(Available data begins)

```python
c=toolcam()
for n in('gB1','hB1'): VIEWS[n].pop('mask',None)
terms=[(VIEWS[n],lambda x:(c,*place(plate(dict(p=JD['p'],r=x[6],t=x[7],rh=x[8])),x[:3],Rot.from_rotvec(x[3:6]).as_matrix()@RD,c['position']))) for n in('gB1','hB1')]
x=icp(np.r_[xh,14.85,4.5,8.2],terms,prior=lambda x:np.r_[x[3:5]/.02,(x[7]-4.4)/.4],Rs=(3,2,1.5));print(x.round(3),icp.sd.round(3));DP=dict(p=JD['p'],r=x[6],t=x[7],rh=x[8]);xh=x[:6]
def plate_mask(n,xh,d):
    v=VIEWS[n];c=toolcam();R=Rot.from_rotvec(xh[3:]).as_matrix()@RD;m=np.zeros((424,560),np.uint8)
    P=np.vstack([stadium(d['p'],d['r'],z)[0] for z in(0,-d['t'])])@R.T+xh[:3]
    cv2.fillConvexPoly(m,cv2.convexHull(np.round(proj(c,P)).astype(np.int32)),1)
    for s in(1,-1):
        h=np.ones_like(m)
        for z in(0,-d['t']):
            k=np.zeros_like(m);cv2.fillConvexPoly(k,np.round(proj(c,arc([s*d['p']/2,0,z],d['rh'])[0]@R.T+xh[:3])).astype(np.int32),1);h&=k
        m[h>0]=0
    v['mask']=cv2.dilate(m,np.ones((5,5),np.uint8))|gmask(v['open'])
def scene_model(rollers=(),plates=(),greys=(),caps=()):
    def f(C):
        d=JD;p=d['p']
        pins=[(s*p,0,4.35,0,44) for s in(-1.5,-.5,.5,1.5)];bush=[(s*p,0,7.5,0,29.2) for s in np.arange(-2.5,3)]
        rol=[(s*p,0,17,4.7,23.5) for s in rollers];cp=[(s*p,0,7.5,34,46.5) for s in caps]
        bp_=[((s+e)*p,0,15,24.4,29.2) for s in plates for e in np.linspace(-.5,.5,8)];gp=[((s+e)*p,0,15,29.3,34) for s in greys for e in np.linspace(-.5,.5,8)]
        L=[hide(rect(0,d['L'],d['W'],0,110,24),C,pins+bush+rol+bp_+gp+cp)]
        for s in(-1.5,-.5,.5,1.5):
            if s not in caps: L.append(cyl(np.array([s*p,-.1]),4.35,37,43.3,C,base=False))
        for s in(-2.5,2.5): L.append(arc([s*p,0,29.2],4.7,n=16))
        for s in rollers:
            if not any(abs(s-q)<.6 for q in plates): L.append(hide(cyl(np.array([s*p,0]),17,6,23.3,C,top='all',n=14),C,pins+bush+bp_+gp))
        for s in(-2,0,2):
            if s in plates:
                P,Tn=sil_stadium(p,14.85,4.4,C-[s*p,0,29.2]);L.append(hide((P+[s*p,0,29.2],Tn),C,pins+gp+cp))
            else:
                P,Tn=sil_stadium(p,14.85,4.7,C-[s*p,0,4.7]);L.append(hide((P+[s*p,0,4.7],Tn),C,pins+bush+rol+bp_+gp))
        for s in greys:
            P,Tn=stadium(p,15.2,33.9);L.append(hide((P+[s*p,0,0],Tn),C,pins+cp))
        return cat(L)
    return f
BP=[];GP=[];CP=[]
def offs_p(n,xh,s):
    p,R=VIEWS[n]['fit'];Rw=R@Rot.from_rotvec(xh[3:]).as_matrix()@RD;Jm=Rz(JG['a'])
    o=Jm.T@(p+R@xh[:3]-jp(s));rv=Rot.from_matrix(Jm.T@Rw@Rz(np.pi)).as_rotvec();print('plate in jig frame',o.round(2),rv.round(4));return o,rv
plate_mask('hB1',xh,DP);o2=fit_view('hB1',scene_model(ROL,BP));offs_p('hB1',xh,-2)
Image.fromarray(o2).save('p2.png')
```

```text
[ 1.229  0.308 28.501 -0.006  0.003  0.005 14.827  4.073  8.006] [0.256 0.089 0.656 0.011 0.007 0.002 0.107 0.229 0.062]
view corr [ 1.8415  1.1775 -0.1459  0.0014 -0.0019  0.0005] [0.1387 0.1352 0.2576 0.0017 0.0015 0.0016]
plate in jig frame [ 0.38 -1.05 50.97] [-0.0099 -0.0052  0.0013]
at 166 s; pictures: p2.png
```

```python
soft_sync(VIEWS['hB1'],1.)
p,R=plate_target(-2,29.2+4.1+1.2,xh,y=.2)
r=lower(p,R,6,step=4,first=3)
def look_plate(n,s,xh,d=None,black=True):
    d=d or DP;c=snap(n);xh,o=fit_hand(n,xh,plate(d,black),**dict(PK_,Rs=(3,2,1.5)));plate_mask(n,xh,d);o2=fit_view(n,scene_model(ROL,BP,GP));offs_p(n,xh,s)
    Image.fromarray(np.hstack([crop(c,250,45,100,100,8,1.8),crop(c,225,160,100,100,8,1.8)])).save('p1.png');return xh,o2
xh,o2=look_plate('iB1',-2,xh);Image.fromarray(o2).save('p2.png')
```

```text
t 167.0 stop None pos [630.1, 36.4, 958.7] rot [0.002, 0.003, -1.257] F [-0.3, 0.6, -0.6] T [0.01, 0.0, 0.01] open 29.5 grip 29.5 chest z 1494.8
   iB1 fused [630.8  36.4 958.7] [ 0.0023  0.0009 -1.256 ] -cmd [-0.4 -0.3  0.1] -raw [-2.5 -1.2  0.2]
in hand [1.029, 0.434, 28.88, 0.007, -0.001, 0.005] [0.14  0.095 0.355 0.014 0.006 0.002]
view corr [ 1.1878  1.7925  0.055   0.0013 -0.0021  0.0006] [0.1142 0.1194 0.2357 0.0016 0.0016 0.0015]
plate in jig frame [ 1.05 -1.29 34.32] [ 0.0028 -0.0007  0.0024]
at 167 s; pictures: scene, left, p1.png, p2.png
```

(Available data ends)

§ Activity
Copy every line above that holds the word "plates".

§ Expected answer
def scene_model(rollers=(),plates=(),greys=(),caps=()):
        bp_=[((s+e)*p,0,15,24.4,29.2) for s in plates for e in np.linspace(-.5,.5,8)];gp=[((s+e)*p,0,15,29.3,34) for s in greys for e in np.linspace(-.5,.5,8)]
            if not any(abs(s-q)<.6 for q in plates): L.append(hide(cyl(np.array([s*p,0]),17,6,23.3,C,top='all',n=14),C,pins+bush+bp_+gp))
            if s in plates:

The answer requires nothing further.